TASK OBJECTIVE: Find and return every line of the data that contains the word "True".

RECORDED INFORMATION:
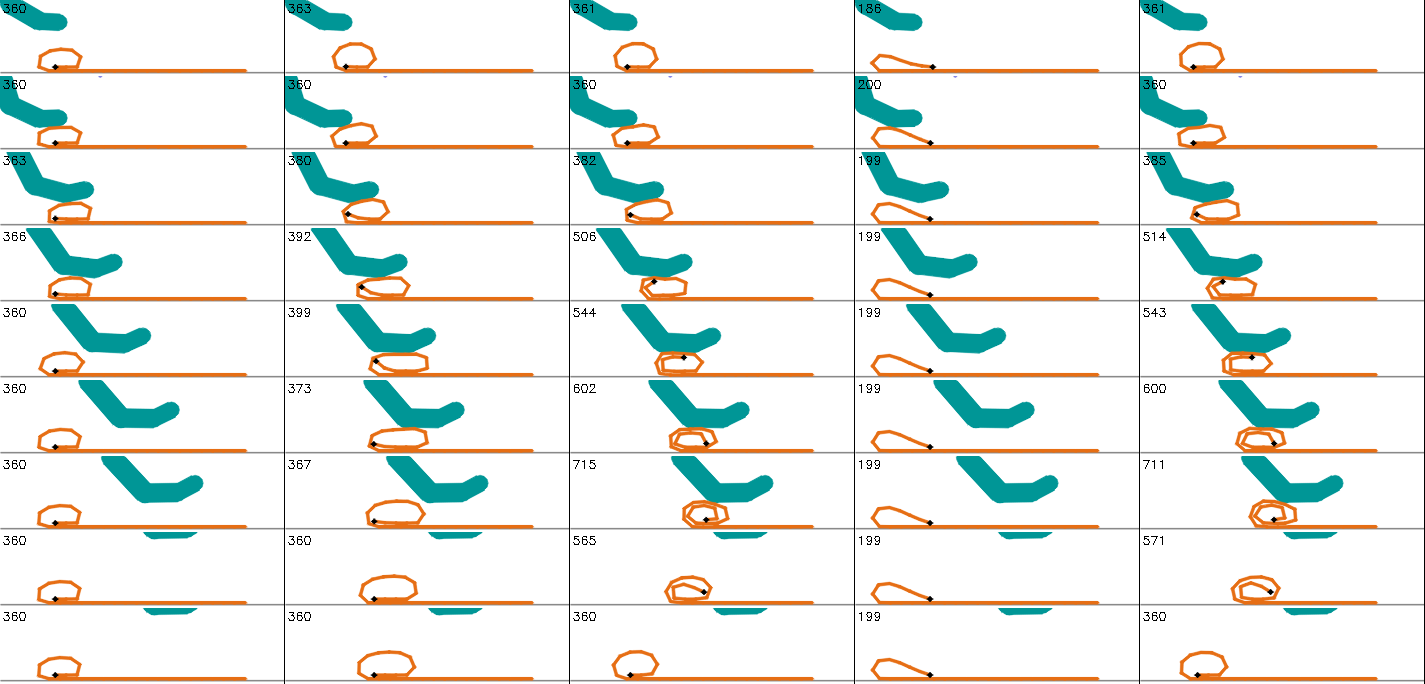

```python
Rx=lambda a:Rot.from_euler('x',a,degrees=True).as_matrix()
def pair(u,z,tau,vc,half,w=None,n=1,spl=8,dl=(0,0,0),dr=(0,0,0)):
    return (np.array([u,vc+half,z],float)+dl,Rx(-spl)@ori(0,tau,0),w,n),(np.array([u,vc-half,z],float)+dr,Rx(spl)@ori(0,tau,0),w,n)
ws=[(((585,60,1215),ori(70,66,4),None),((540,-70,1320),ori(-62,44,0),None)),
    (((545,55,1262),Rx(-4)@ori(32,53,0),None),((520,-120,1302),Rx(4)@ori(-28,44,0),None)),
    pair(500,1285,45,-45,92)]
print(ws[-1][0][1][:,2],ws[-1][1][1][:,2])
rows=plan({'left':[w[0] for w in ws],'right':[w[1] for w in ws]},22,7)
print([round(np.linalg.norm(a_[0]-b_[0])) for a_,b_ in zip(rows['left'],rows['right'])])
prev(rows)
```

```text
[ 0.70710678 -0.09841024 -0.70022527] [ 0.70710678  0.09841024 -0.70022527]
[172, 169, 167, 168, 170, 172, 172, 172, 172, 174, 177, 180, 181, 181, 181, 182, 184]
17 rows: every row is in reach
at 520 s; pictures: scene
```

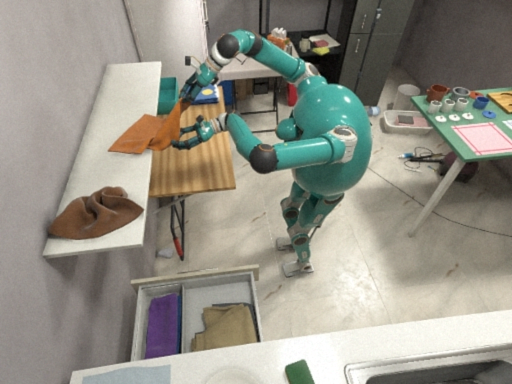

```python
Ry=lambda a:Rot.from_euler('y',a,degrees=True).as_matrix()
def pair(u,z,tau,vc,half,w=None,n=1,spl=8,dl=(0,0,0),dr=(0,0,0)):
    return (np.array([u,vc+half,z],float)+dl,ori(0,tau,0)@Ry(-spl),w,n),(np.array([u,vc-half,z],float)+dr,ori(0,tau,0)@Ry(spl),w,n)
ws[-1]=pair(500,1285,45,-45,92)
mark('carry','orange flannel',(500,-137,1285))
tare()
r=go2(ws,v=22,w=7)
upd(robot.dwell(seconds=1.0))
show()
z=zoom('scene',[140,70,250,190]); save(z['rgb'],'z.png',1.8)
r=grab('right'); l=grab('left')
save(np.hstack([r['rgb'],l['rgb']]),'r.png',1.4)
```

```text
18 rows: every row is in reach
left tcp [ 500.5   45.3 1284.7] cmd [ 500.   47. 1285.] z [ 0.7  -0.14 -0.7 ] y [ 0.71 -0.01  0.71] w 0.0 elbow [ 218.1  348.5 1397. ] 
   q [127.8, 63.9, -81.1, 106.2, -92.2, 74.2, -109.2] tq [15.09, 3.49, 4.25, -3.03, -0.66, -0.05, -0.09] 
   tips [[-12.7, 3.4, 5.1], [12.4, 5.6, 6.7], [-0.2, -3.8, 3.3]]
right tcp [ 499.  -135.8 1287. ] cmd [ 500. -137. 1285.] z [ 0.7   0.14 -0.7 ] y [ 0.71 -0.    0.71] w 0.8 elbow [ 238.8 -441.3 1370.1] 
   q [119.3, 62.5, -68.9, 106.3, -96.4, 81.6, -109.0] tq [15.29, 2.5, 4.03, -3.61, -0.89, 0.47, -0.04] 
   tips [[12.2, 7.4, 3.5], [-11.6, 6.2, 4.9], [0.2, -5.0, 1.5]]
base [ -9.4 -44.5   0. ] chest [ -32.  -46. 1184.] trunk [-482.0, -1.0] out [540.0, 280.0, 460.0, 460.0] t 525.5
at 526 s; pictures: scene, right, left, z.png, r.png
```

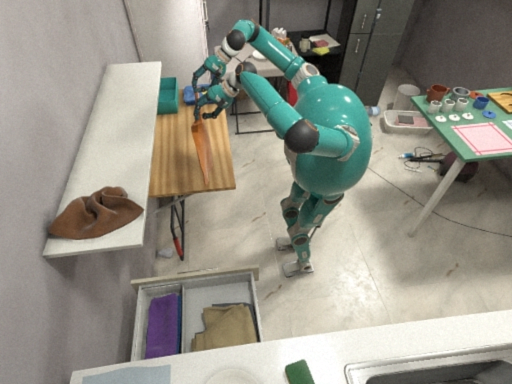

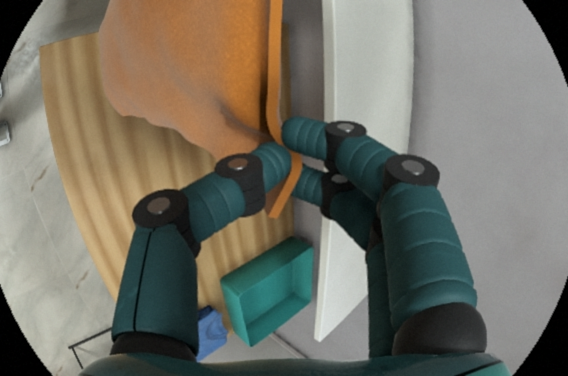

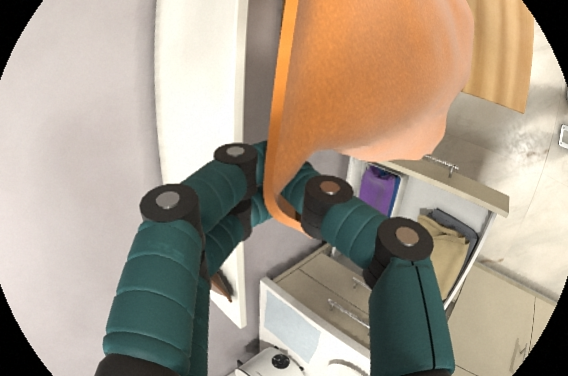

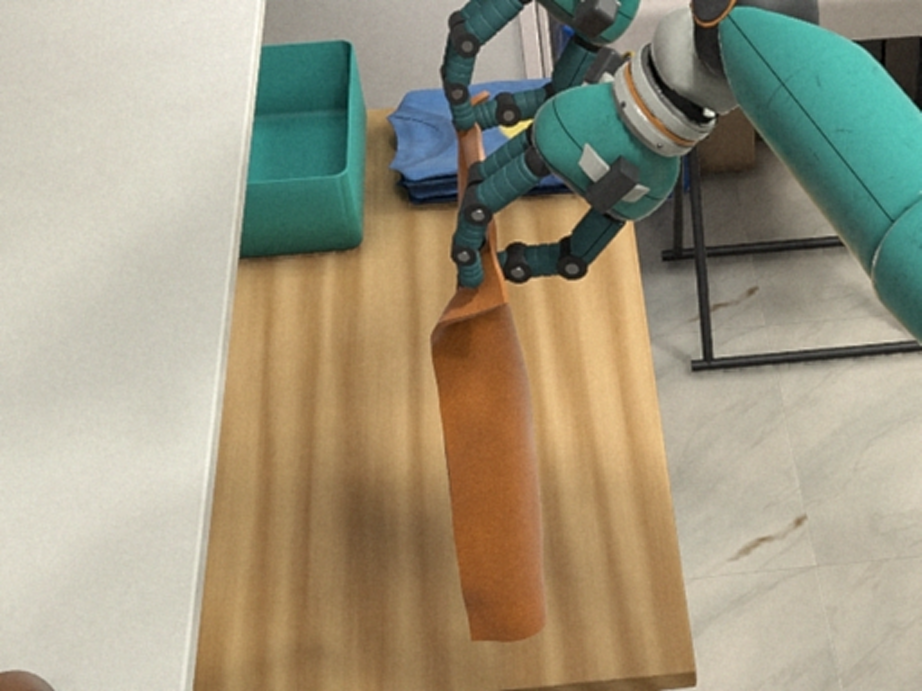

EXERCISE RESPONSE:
Rx=lambda a:Rot.from_euler('x',a,degrees=True).as_matrix()
Ry=lambda a:Rot.from_euler('y',a,degrees=True).as_matrix()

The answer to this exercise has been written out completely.